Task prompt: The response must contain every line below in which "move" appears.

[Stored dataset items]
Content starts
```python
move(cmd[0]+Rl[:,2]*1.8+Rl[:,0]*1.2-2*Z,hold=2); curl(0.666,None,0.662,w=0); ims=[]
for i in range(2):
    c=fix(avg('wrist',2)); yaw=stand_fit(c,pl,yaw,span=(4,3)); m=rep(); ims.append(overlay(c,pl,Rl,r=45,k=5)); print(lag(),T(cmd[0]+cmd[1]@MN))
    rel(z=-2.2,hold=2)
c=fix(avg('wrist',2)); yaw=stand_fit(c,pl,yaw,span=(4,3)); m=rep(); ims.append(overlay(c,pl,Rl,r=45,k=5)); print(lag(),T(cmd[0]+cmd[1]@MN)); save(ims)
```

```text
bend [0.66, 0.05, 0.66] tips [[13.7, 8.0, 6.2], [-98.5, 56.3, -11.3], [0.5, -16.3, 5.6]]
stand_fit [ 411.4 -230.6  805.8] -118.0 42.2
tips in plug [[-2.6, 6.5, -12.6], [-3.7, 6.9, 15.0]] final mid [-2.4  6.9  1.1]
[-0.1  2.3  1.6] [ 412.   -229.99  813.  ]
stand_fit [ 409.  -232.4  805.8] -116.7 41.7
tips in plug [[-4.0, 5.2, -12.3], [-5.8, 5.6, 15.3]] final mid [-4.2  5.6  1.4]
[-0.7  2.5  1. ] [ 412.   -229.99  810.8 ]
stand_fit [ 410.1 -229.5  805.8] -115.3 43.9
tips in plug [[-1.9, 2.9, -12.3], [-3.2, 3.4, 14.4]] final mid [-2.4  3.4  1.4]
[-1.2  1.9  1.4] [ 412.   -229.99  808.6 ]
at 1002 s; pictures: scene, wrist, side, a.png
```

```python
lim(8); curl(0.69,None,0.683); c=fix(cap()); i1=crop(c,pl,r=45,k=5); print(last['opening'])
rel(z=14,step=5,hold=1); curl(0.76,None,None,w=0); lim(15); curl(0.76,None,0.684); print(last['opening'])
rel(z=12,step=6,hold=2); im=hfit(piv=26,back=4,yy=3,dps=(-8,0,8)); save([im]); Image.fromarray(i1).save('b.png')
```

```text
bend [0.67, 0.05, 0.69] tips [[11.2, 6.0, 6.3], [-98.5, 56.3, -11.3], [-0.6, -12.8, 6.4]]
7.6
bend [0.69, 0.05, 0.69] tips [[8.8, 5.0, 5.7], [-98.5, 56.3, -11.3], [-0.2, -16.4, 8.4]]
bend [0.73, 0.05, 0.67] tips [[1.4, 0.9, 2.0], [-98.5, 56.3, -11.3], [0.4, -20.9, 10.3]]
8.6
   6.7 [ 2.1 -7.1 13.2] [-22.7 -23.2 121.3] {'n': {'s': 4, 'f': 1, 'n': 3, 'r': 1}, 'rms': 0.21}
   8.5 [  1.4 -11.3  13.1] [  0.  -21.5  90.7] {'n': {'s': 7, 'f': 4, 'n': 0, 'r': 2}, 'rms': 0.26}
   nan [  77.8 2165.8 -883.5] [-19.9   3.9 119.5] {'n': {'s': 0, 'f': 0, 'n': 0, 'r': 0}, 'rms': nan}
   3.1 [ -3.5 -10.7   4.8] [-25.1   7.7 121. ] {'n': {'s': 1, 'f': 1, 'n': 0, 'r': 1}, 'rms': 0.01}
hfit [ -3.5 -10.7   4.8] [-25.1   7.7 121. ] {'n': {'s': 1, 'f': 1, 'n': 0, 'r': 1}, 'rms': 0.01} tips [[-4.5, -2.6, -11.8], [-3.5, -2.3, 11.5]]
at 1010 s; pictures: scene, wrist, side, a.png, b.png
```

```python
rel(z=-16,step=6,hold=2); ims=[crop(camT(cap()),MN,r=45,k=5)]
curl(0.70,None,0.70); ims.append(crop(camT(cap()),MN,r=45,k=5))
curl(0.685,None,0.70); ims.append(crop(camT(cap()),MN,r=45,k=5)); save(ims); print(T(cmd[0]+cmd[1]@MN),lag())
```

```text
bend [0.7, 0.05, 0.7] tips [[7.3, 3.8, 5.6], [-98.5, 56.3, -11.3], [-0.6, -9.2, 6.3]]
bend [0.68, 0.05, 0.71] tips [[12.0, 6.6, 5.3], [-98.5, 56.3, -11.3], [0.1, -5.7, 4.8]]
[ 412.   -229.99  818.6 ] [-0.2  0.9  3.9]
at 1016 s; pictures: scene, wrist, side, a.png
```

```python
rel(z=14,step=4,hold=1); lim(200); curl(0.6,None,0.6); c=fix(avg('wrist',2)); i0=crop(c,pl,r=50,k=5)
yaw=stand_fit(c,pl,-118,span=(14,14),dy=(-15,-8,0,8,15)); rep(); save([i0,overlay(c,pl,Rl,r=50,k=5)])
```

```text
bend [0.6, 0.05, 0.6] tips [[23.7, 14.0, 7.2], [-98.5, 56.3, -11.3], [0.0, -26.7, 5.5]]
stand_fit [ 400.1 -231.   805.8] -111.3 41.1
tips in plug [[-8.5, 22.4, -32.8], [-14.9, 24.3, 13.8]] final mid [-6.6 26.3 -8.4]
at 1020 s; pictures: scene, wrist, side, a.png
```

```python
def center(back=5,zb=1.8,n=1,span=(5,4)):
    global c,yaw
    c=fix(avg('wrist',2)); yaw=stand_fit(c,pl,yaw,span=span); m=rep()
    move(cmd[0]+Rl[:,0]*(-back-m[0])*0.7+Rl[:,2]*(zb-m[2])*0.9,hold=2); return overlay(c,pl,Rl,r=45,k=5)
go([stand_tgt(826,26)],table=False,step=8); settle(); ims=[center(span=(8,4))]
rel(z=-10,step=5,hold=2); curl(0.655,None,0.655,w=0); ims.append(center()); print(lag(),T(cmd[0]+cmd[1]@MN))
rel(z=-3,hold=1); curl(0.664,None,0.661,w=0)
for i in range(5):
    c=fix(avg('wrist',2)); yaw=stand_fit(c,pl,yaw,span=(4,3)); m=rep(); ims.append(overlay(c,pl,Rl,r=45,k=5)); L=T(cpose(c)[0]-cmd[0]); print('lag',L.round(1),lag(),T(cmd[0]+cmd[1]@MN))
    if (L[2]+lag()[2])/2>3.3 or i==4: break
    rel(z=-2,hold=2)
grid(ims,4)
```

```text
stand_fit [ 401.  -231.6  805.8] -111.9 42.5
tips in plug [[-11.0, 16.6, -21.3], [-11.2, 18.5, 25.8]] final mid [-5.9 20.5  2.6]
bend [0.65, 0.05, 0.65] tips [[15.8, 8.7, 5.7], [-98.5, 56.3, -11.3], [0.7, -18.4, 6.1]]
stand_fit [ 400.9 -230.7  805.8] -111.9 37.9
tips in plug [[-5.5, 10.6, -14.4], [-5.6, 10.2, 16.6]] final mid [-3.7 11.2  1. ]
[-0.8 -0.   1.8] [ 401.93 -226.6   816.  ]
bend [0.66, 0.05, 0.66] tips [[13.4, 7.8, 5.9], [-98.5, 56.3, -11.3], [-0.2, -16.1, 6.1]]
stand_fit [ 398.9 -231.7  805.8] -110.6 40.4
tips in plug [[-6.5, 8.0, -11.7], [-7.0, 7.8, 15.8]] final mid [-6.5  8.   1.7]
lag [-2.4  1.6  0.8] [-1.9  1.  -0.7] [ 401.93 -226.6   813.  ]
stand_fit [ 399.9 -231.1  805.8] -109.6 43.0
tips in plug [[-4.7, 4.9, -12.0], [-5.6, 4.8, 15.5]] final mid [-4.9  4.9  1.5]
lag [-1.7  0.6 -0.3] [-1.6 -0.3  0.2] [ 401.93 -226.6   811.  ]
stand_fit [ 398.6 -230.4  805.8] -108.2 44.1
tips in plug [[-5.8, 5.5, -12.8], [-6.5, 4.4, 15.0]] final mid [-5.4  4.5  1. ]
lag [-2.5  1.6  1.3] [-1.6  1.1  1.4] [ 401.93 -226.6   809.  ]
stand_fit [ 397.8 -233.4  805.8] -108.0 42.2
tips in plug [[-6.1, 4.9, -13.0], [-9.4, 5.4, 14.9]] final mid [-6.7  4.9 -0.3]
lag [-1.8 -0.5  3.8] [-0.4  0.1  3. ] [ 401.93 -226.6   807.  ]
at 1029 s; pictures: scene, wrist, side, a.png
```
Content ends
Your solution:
move(cmd[0]+Rl[:,2]*1.8+Rl[:,0]*1.2-2*Z,hold=2); curl(0.666,None,0.662,w=0); ims=[]
    move(cmd[0]+Rl[:,0]*(-back-m[0])*0.7+Rl[:,2]*(zb-m[2])*0.9,hold=2); return overlay(c,pl,Rl,r=45,k=5)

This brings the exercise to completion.